Background: Hereditary Hemochromatosis, once considered a monogenic disorder, is now seen as a polygenic disease, with clinical phenotype also influenced by several environmental factors. Besides the classic HFE gene, other genes involved in modulation of iron homeostasis and clinical phenotype include those coding for hemojuvelin and hepcidin (both responsible for Juvenile Hemochromatosis), ferroportin, and, possibly, H-ferritin.
Methods: we used DHPLC to scan mutations in the above mentioned genes in 55 consecutive patients recently referred to our tertiary care unit for iron overload disorders. Many of them had at least biochemical signs of iron overload not explained, or not completely explained, by classic or rare HFE mutations.

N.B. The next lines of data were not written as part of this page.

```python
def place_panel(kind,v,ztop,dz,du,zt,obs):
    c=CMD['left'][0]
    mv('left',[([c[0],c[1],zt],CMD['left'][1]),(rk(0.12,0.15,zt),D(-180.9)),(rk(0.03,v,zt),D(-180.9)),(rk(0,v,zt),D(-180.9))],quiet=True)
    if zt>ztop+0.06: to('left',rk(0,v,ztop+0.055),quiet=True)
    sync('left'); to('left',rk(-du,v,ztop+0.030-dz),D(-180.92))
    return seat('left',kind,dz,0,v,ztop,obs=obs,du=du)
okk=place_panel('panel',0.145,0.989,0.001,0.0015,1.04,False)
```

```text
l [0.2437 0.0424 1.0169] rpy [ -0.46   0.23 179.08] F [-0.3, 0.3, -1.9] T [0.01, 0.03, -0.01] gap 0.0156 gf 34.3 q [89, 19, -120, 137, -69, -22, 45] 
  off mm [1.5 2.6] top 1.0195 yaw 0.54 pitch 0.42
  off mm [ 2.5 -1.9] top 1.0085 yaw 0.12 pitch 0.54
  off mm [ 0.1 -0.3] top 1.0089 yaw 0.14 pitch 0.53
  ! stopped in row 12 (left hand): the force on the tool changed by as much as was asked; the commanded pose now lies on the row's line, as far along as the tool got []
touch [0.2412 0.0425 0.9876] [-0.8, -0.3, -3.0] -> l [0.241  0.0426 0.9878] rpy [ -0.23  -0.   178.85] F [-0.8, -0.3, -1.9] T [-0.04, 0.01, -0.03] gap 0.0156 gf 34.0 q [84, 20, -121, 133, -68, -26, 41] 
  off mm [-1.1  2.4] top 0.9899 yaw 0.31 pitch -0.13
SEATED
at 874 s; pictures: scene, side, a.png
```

Main results: the −72 C→T variation in the promoter of hepcidin gene, near the putative TATA box, was found in a H63D heterozygous male with unexplained biochemical signs (serum ferritin 660 μg/L, TS 45%), who, rather, should have been protected by several previous blood donations. We recently found this new hepcidin mutation in a family from another cohort (Biasiotto et al., in press): genotype/phenotype correlation data were also consisting with a functional role of this mutation. Two other hepcidin variations were found in this series, the 108 G→A (new), and the 212 G→A. While the first appeared silent, familial study suggests that the second may be functional in association with C282Y. No new or functional variations were found in hemojuvelin or H-ferritin genes. Several polymorphisms were detected in the ferroportin gene, including two new sequence variations (−116 T→C in the promoter; 691+20C C→T in intron 4), that occurred in two unrelated subjects with wild-type HFE genotype. Their functional role is currently under investigation by extensive family studies and/or quantitative evaluation of hepatic iron by MRI/liver biopsy.
Conclusions: DHPLC scan of iron genes appears as a helpful tool for integrating clinical data in selected patients referring for suspected iron overload, as well as for rapid identification of new mutations.